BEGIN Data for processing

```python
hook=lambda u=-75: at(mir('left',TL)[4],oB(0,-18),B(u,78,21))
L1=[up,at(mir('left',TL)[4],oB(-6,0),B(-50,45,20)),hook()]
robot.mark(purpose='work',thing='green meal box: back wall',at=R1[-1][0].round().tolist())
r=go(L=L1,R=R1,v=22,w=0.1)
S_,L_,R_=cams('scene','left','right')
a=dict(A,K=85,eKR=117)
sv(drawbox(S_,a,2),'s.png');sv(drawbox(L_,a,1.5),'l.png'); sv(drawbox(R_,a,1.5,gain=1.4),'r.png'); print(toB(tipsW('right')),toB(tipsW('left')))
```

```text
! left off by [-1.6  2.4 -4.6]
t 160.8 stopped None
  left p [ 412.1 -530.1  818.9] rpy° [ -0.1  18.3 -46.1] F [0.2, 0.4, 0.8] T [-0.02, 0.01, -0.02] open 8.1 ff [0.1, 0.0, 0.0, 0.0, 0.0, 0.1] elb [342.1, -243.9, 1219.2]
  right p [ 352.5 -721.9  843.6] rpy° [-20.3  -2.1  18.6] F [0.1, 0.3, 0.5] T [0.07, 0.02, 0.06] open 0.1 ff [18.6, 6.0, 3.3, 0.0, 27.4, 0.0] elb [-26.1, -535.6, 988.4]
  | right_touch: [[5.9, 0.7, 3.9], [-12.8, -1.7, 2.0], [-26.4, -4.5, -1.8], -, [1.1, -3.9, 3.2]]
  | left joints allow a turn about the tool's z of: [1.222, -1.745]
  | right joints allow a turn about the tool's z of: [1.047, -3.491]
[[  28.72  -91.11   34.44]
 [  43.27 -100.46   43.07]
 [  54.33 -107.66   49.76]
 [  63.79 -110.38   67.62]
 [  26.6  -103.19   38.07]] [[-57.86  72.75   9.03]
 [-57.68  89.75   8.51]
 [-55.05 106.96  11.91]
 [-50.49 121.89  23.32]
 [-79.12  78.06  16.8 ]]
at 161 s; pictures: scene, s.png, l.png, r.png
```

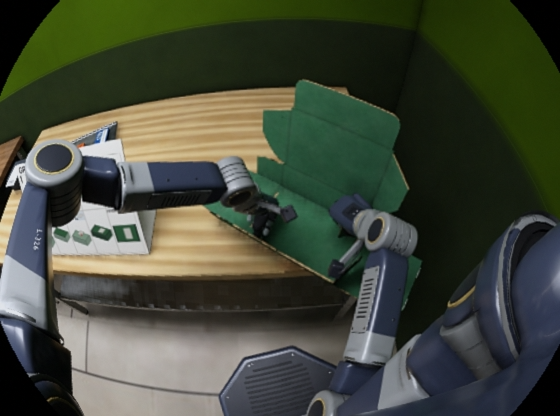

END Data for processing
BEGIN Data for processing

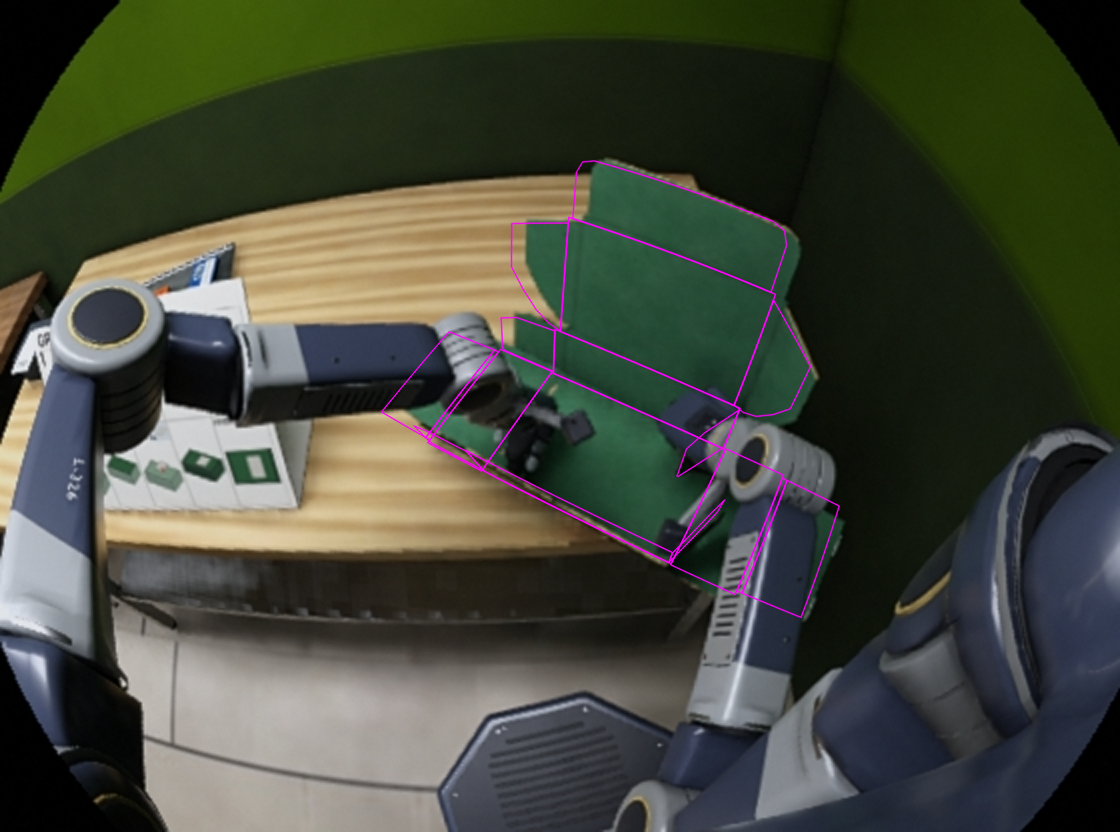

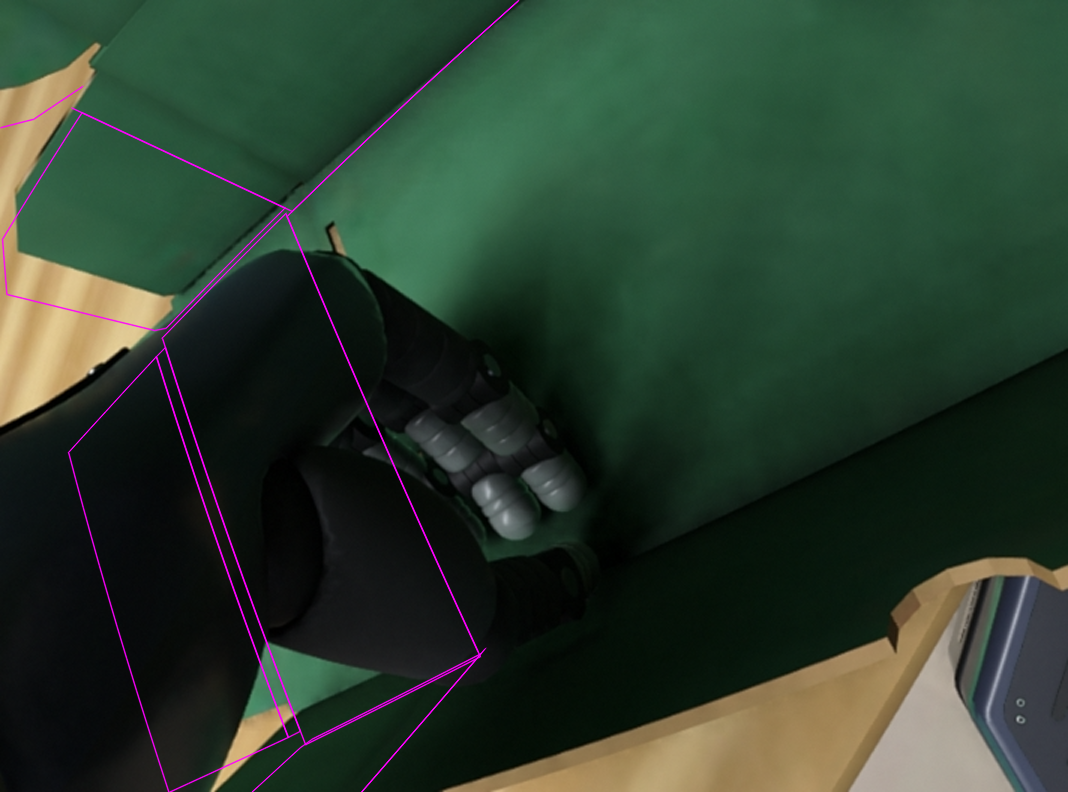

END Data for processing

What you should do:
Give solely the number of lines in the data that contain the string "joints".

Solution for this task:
2